Is irreducible complexity an unscientific proposition (an unfalsifiable hypothesis), as many of its critics charge? And if it is a falsifiable hypothesis, where does it stand? The answers to those questions shift so rapidly that the best I can do here is quote from the Wikipedia article:

Some critics [of irreducible complexity], such as Jerry Coyne (professor of evolutionary biology at the University of Chicago) and Eugenie Scott (a physical anthropologist and executive director of the National Center for Science Education) have argued that the concept of irreducible complexity, and more generally, the theory of Intelligent Design is not falsifiable, and therefore, not scientific.

[Michael] Behe [a leading proponent of ID] argues that the theory that irreducibly complex systems could not have been evolved can be falsified by an experiment where such systems are evolved. For example, he posits taking bacteria with no flagella and imposing a selective pressure for mobility. If, after a few thousand generations, the bacteria evolved the bacterial flagellum, then Behe believes that this would refute his theory.

Other critics take a different approach, pointing to experimental evidence that they believe falsifies the argument for Intelligent Design from irreducible complexity. For example, Kenneth Miller cites the lab work of Barry Hall on E. coli, which he asserts is evidence that “Behe is wrong.”

The problem is that as every pro-ID hypothesis is falsified (assuming that it is, eventually), another pro-ID hypothesis can be produced. For, there must be a very large number of biological manifestations that have not yet been explained by documented facts. Until such documented facts are produced, a proper scientist would keep irreducible complexity on the table as a possible explanation of an unexplained manifestation. But I have noticed a tendency among die-hard evolutionists — those for whom evolution is a religion — to resort to the practice of extrapolating from documented facts to argue that evolution could explain such-and-such, if only the necessary facts weren’t inconveniently missing. In a word, they are cheaters. (For more, see this post.)

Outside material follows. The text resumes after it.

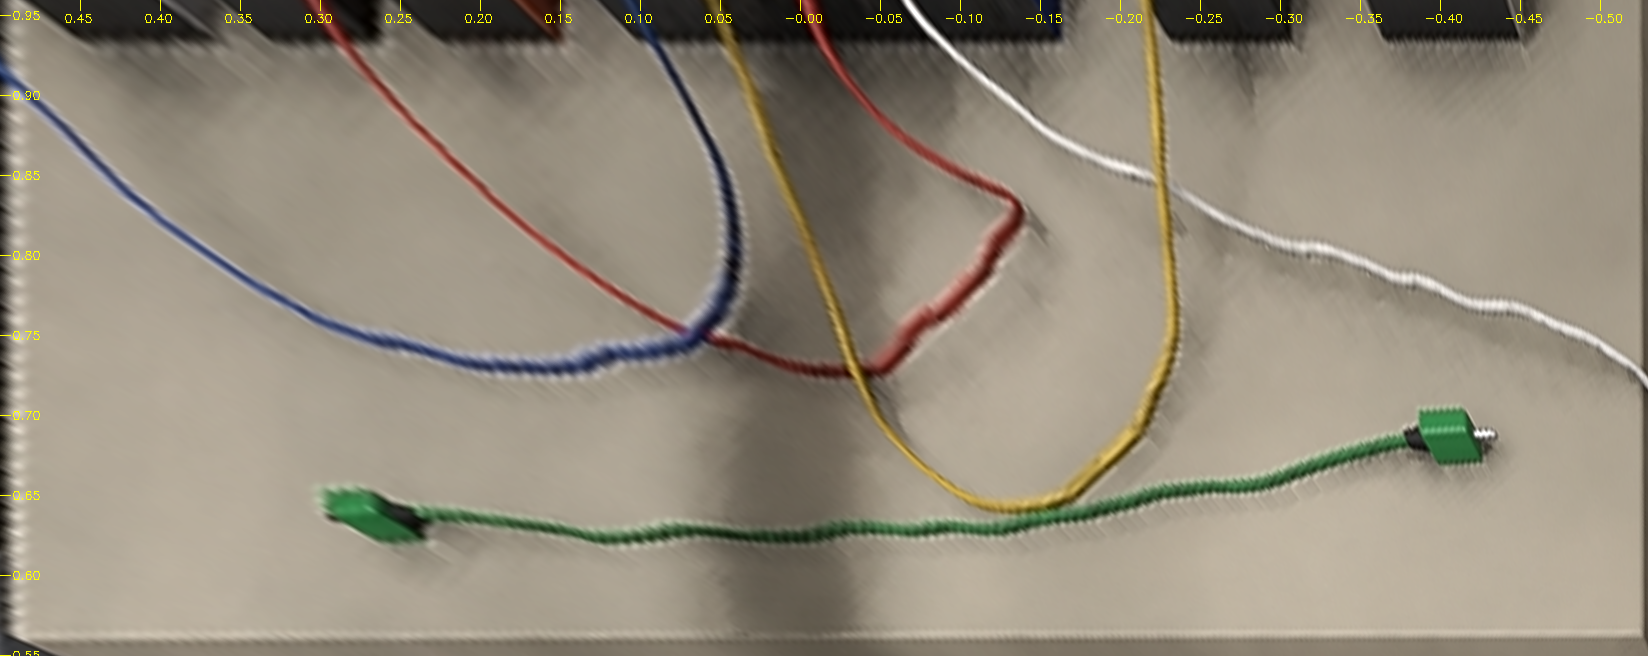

I think it really boils down to this: Anti-ID scientists cannot prove that ID is unscientific; pro-ID scientists cannot prove that ID is anything more than a convenient explantion for currently unexplained phenomena. It’s the scientific (or non-scientific) version of a Mexican standoff.

Where does that leave us? It leaves us here:

When you have eliminated all which is impossible, then whatever remains, however improbable, must be the truth. (“Sherlock Holmes” in The Adventure of the Blanched Soldier)

What are the possibilities with which we must begin? In addition to the evolution of evolutionary biology, there are these alternatives, taken from the Wikipedia article on irreducible complexity:

  • Intelligent Design, the argument that irreducible complexity occurs through the input of some “intelligent designer”. One example of an Intelligent Design theory is Creationism (although it can be argued that this begs the question, as it does not say how or what created the Creator, and, if no creator was necessary to create the Creator, why creators should be needed for all other entities).
  • Francis Crick‘s suggestion that life on Earth may have been seeded by aliens (although it can be argued that this begs the question, as it does not say how the alien life arose).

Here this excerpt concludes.